LEVINSON, Bradley (Indiana)  DRAWING THE DOTTED LINE AROUND "STUDENT" AND "SCHOOL" CULTURE: A PLAYFUL EXAMPLE FROM MEXICO   

One of the reasons why cultural anthropologists have not taken schools more seriously as sites of cultural production is because of the school's deceptive boundedness as an institution, and because of the clumsy notions of culture educational anthropologists often use to analyze school dynamics. In this paper, I offer a working definition that leaves "culture" open to historical and situational contingencies, capturing the active agency, blending, and mobility involved in contemporary meaning production. Analytics of culture must acknowledge the workings of power and the uneven representation of interests and perspectives, must recognize the subjective force of linguistic "discourses" (Hanks 1996) without being reduced to language (Chartier 1997), and must enable us to conceptualize the linkages between and amongst variously defined microcultures and the cultures of region, nation, state, and globe.
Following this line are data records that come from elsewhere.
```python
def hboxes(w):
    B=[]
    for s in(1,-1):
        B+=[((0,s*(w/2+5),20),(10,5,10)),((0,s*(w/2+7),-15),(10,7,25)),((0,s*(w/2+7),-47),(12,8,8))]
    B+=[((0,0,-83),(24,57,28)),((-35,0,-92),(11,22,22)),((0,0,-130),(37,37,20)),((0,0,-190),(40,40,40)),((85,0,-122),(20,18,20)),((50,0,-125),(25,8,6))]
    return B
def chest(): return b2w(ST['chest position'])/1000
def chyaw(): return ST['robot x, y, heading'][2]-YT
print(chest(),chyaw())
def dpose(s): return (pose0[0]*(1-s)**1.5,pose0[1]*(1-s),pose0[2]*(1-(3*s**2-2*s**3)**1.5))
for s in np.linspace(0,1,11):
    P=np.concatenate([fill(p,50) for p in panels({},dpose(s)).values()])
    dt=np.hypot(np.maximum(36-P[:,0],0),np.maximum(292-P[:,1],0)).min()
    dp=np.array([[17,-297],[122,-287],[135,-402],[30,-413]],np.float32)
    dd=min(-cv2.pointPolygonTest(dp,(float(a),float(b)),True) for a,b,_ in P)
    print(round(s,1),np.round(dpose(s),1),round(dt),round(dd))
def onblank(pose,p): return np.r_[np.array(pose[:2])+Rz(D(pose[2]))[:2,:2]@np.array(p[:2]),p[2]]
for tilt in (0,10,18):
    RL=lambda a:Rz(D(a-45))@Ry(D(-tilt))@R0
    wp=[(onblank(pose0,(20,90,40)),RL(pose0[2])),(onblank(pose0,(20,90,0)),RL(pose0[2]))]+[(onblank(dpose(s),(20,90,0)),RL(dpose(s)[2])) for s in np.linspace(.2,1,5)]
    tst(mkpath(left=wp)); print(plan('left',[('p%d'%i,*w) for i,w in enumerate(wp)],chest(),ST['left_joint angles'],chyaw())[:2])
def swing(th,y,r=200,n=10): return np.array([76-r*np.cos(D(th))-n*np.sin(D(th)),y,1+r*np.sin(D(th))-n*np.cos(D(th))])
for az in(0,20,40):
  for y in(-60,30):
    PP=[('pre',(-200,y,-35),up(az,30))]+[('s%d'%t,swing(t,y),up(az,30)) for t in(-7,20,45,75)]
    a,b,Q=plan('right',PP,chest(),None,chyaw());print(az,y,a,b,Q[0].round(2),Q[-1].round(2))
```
Drawing on my ethnographic work at a Mexican secondary school, I describe the "play" of student culture_the strategic practice of meaning creation in the school_as one moment of cultural production.  Yet this emergent student culture relates to other orders of culture, including a broader urban youth culture, a national culture, and the class/ethnic intimate cultures of family, neighborhood, and region (Lomnitz_Adler 1992). In all these orders of culture, it is best not to think in terms of "shared meanings" but rather of mutually intelligible communicative frames and resources_the discourses organizing social life. In sum, culture provides the rules, guidelines, and resources for the game of strategic practice.